The chord of a circle of radius 10 cm subtends a right angle at its center. Find (1) minor arc (2) major sector (3) minor segment.

a) (1) 60°, (2) 240°, (3) 50π cm²
b) (1) 90°, (2) 270°, (3) 25π cm²
c) (1) 45°, (2) 180°, (3) 100π cm²
d) (1) 30°, (2) 120°, (3) 75π cm²

Answer 1

The (1) minor arc is 20 cm, (2) major sector is 270°, and (3) minor segment is 25π cm².

Step-by-step explanation:

To find the (1) minor arc, (2) major sector, and (3) minor segment, we can use the relationship between angles and arc lengths in a circle.

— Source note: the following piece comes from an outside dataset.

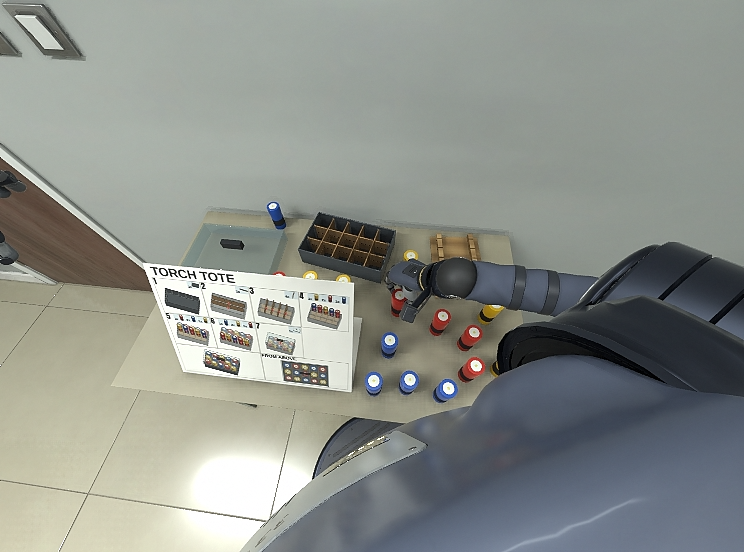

Since the chord subtends a right angle at the center, we know that the minor arc is equal to the sum of the two radii, which is 20 cm. The major sector is the entire circle except for the minor arc, so its measure is 360° - 90° = 270°. To find the area of the minor segment, we can use the formula: Area = (θ/360°) * π * r^2 - (1/2) * r^2 * sin(θ), where θ is the central angle of the segment. Since the chord subtends a right angle, θ is 90°. Plugging in the values, we get: Area = (90°/360°) * π * (10 cm)^2 - (1/2) * (10 cm)^2 * sin(90°) = (1/4) * π * 100 cm² = 25π cm².